But the beginning of the war had no immediate effect on my life, although gradually the village prepared for war. An air raid siren was set up on a metal framework in the back garden of the village policeman. There were demonstrations so that people could learn to distinguish between the undulating wail of the warning and the single drawn out note of the all clear. Each house was issued with a stirrup pump to fight fires caused by incendiary bombs, blackout devices were fitted around doors and windows and glass was criss-crossed with adhesive tape as a protection against flying slivers from bomb blasts. All this was carried out under the supervision of the Air Raid Precaution wardens, who wore ARP arm bands on their dark navy uniforms, with steel helmets and gas mask containers slung over their shoulders. Their headquarters was in what had been Miss Palliser’s chemist shop.

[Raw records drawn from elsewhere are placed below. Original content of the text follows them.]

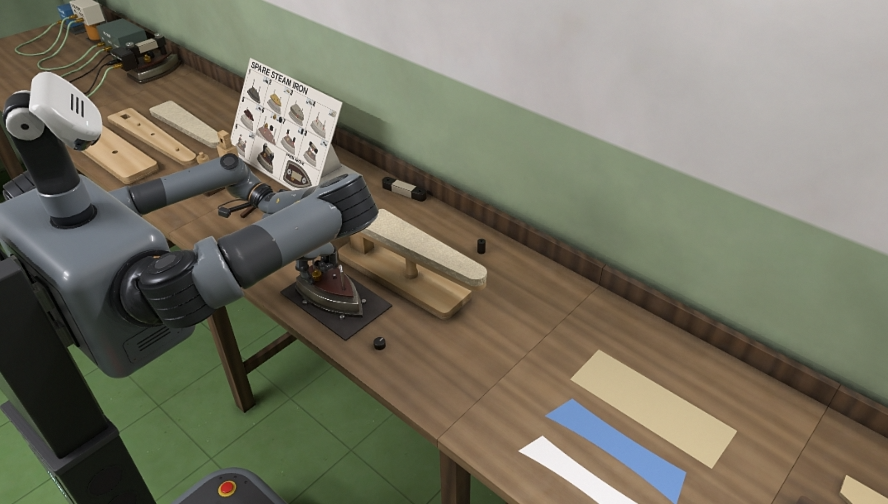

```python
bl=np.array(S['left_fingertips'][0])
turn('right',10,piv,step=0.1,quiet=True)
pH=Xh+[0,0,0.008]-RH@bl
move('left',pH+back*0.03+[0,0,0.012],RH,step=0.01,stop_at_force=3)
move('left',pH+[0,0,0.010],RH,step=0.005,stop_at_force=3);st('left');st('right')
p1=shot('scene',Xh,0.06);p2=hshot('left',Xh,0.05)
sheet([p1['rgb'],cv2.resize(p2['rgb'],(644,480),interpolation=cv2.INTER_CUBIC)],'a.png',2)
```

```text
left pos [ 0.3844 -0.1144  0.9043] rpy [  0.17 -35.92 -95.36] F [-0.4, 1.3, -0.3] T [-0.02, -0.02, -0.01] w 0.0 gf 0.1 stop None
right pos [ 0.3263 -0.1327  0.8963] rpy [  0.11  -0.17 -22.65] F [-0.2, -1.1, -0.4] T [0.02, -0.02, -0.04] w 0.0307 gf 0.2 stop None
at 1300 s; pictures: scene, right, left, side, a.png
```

We were each issued with a gas mask in a cardboard box to be carried with us everywhere. The ARP used to encourage people to practice wearing them. We helped each other to put them on—chin first, then pull and adjust the straps over the back of our heads. We sat in the living room getting used to breathing in the suffocating vulcanised rubber smell while our visors misted over.

My parents cleared out under our stairs to turn it into an air raid shelter and during the air raids, I lay on a makeshift bunk in the confined space, while my parents huddled on low stools alongside me.


Wings for Victory

The community threw itself into various designated war efforts. The ‘Wings for Victory’ campaign saw a fairground set up one Saturday in the road junction between the Rock and the Ship, where we paid tuppence to enter little tents to see the ‘village Museum’ or a hoax freak or have our fortunes told. Money was collected and War savings certificates sold at school, where we were later disappointed to learn that all the money which had been contributed so patriotically by local people would only fund one aerilon on the wing of a Spitfire fighter plane!


Taking in Washing

One evening, as I stood round the camp gates, a black soldier came up and asked me in a deep mellow voice, ‘Say Kid, does your mother take in washing?’

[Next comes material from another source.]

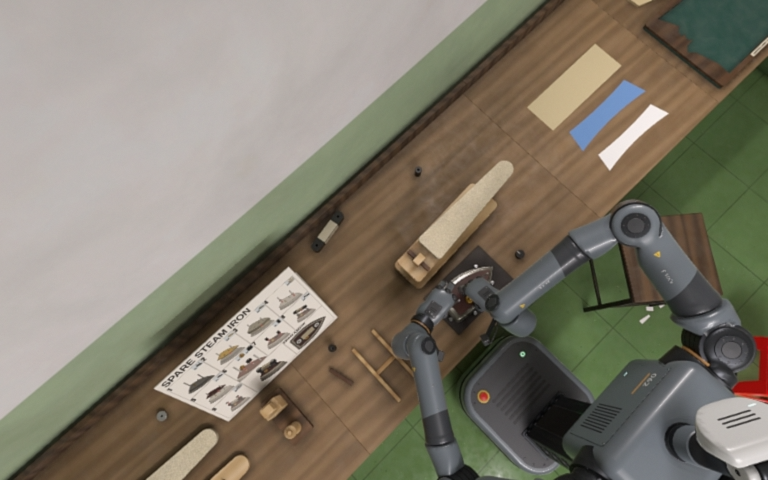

Whether out of surprise or because I felt it would be impolite to refuse, I found myself taking home a bundle of his army shirts and underclothes. My mother laundered them without question and I returned them to him. I cannot remember how many times this was repeated before I happened to mention that my client was a black man. She was taken aback at first but soon regained her generosity of spirit. Some time later, she received a letter, which she noted was ‘in an educated handwriting’ from private (First Class) Williams, thanking her for doing his laundry.


A Caswell Picnic

One evening my father came home from work carrying a hessian sack from which he upended a dozen or more cans of food onto the scullery floor. A food warehouse near his workshop had been gutted by fire during the previous night’s air raid and, somehow, he had come by these cans. Their labels had been burnt off by the fire, but he maintained that they contained tinned fruit, a luxury scarcely available in the shops and something to be kept at the back of the pantry for special occasions.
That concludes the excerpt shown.